Romano maintains that, in this eagerness for shortcuts, the soybean dollar broke the grain market. “When the first version was produced in September, it was taken as an exception. But with the December version, we came to the conclusion that it has become a new weapon for the Government to generate revenue and a greater amount of foreign currency.”, he concludes.
Brazil. The last attempt in that line was the most publicized proposal that was founded, of a common currency with our “biggest” neighbor. In reality, for Elizondo, it is only a search for a monetary unit for bilateral economic exchange. “It is a mechanism for hedging balances through a currency (actually a nomenclature to operate with local currencies). But with many doubts about its eventual implementation (who is going to issue, what each company in each country will receive, etc.), which in any case would not be something quick due to the operational complexities (how banks used to doing so in dollars will operate), macroeconomic (how much is going to be issued and who is going to decide it; at what price, etc.). In this field there is much to be done and the lack of coordination of macro policies between both partners would threaten the deepening of any economic policy, such as the common currency or the consistency of the money supply.
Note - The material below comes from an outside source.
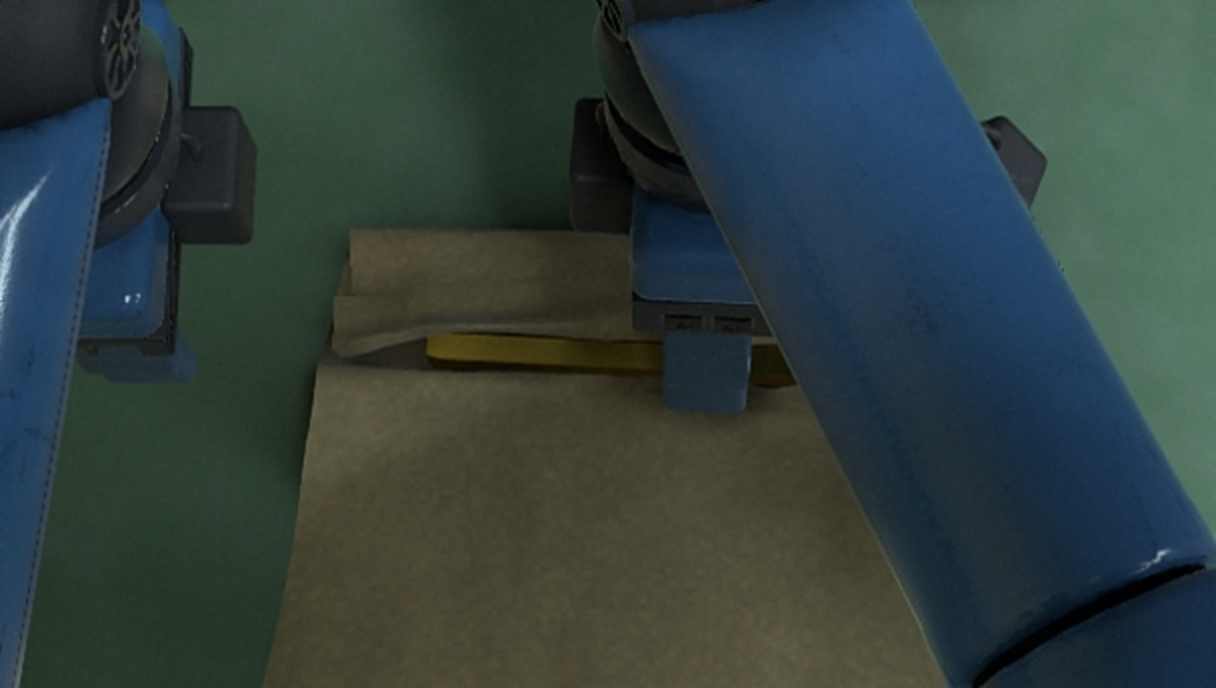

In the midst of these trial balloons in an election year, there is a protagonist who watches these attempts pass: the producer. Stephen Barelli, leader of CREA’s Economic Area, understands that institutional and climate risks only represent two of the main risks that agricultural companies in Argentina are managing in this campaign. “The first implies not only an impact in the short term, but the different government measures also affect the sustainability of companies in the medium and long term”, appreciate. Solutions for a sector, but not for their companies?